PALABRAS · PODER · LINGUÍSTICA · BEHAVIURAL SCIENCE

¿Quién es dueño de la verdad verdadera? ¿el abad o el sacristán?

El 2007 usé el refrán “como canta el abad repite el sacristán” para explicar la relación influyente de los medios hacia las audiencias.

Escribí: “esto del buzz marketing es tan antiguo como la frase componitur orbis regis ad exemplum”.

Componitur orbis regis ad exemplum

Para 1815, la frase significaba que los súbditos seguían los dictámenes y ejemplos de sus superiores. Sin cuestionarlos. O que los alumnos obedecían los contenidos de sus maestros, sin analizarlos.

¿Era el poder de las palabras?

Chomsky decía que el lenguaje -ciertamente- es usado para comunicarnos. Pero su principal uso es interno. El lenguaje sirve para pensar.

Si digo “manzana roja” usted puede visualizar en su mente una manzana roja (siempre que conozca el rojo y la manzana, pero eso es otra historia).

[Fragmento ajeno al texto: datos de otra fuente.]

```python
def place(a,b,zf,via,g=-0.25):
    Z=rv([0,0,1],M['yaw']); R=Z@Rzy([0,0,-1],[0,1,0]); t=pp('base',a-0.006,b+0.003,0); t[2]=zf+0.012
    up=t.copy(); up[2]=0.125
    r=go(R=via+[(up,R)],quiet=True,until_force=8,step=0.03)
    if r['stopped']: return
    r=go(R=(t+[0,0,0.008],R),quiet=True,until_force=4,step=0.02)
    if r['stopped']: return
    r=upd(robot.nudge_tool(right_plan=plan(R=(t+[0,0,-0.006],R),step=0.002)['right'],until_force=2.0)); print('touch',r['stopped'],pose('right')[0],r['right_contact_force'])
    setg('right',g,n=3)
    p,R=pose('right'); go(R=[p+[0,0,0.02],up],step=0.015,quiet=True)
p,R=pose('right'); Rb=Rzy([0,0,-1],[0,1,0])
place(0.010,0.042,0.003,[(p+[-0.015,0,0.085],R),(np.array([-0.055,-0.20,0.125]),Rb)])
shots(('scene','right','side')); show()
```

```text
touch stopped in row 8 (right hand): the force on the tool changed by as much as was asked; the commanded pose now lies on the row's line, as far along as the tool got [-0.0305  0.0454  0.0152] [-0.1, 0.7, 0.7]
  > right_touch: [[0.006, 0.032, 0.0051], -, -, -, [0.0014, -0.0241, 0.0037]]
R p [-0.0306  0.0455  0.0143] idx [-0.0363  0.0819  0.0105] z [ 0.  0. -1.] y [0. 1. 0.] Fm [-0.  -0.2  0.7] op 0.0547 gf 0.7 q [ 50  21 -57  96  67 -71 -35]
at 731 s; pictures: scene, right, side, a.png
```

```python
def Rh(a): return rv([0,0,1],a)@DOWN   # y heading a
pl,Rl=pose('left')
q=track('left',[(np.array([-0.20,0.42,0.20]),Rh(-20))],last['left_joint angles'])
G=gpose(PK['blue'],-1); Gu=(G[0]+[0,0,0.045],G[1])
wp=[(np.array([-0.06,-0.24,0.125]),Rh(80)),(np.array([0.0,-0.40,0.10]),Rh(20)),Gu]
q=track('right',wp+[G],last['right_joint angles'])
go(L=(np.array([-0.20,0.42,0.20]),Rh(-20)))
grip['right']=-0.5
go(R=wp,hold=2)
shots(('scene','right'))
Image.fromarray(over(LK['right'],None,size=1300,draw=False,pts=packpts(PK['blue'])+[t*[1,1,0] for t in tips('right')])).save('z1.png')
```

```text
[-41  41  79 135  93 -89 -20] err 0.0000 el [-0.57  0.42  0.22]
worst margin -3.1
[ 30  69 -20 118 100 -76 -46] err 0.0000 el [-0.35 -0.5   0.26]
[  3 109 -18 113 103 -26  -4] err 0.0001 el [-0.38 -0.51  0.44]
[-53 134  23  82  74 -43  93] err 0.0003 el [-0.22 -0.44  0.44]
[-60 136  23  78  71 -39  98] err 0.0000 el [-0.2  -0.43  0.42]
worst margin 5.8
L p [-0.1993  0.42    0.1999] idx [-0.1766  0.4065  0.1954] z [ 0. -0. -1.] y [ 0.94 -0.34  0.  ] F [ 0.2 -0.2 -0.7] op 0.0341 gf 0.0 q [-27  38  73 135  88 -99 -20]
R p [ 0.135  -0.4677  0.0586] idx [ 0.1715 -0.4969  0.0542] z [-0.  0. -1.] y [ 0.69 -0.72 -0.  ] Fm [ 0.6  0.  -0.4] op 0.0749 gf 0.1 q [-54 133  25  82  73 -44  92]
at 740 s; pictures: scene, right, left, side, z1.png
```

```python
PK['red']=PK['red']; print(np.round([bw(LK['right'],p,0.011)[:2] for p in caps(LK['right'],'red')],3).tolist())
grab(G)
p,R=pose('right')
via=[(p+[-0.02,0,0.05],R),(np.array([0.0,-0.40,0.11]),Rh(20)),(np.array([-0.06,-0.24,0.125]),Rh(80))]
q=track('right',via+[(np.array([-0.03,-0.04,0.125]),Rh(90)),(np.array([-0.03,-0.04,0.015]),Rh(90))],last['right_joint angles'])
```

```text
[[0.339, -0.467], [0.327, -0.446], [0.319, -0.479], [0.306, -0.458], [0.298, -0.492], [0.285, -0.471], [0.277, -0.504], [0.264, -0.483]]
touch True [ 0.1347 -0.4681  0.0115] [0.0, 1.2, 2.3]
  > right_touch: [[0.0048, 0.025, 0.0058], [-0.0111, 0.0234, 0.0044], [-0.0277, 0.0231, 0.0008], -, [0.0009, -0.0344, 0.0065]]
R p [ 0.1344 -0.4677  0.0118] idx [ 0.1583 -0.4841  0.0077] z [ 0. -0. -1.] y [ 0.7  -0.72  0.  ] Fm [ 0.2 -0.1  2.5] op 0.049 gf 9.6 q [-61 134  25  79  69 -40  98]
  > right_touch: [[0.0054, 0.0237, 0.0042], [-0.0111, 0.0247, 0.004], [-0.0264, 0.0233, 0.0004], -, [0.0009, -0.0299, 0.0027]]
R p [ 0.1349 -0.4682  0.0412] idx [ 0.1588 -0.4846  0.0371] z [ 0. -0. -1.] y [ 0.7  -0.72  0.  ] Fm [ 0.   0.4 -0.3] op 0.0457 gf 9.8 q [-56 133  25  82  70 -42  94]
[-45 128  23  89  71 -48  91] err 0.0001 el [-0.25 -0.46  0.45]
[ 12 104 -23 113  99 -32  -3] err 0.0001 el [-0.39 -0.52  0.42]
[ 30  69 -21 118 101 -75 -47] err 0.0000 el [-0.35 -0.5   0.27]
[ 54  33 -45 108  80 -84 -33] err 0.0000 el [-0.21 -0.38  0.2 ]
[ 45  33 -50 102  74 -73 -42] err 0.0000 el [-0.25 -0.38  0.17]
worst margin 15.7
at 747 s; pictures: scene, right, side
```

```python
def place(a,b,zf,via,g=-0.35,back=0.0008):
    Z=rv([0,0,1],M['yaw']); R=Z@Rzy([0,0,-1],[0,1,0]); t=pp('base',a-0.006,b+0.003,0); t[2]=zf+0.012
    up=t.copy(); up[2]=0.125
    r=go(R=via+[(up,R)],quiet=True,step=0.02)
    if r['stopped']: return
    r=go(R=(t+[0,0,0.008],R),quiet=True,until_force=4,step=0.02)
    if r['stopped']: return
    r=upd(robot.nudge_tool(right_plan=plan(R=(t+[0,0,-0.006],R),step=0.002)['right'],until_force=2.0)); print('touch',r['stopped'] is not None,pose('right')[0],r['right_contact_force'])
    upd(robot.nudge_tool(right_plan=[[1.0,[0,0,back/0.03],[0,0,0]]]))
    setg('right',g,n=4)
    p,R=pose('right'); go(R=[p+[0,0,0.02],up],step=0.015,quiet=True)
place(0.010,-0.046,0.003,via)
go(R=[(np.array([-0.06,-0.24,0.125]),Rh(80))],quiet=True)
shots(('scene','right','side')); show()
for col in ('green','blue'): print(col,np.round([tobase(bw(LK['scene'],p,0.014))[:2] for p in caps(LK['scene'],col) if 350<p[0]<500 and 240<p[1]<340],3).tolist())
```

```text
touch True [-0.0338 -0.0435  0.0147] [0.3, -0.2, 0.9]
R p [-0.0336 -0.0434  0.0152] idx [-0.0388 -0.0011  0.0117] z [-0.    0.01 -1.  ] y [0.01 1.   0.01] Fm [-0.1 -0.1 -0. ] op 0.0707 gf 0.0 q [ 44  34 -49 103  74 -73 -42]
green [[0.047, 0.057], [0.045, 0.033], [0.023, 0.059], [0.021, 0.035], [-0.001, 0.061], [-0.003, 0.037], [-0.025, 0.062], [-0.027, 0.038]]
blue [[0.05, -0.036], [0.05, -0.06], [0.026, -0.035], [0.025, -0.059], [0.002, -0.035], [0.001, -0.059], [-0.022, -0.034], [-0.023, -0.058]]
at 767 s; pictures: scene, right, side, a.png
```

Y David Shariamadari, en “Don’t believe a word” (2019), sostiene que el lenguaje es político. Es social. Es un vehículo. Una “unidad de significado”.

Las palabras -como las declaraciones, dibujos, memes, ecuaciones matemática, señales de tránsito o gestos- tienen un significado.

Ese significado -según el filósofo Ludwig Wittgenstein- es el uso que se le da a la(s) palabra(s) dentro del proceso lingüístico. Y es una falacia etimológica pensar que el verdadero significado depende del origen de la palabra.

Por tanto cuando el abad canta, él canta unas palabras pero también transmite unos significados. Pero cuando el sacristán repite las palabras del canto, ¿sólo las repite dejando inalterado el significado? ¿O le da un nuevo significado?

Para 2021, en la Sociedad Karaoke, se mantiene la relación influyente (y casi incuestionable) de medios en audiencias. Influencers en seguidores. Lideres religiosos en su feligresía.

Usted en su círculo social y familiar.

Por tanto, ¿podemos asumir que el significado transmitido -por el abad, el periodista o Usted- decanta sin cambios?

Cuando un periodista en el telediario anuncia un “paro” significa una “interrupción de una acción por causa de algo”. En su casa, Usted puede repetir la noticia como “protesta” o “huelga” y seguirá significando lo mismo.

Si el mensaje es el contenedor y el significado es el contenido, entonces podemos cambiar el primero sin cambiar el segundo.

Pero, ¿podemos no cambiar el contenedor y cambiar el contenido?

Cuando Usted dice “mandarina” puede referirse a la fruta cítrica; o puede significar a la actitud de un amigo frente a su pareja.

Sucede con la culturización de una palabra. O con la estigmatización de una palabra. Porque el lenguaje es dos sistemas a la vez, sostiene Shariamadari. Un sistema cognitivo y un sistema cultural afectado por -al menos- cuatro áreas: nuestro cerebro, las reglas de nuestras interacciones, los patrones de comportamiento colectivo y la idiosincracia de la cultura.

Finalmente, piense en esto: ¿el poder está en las palabras o en el significado que esas palabras transmiten?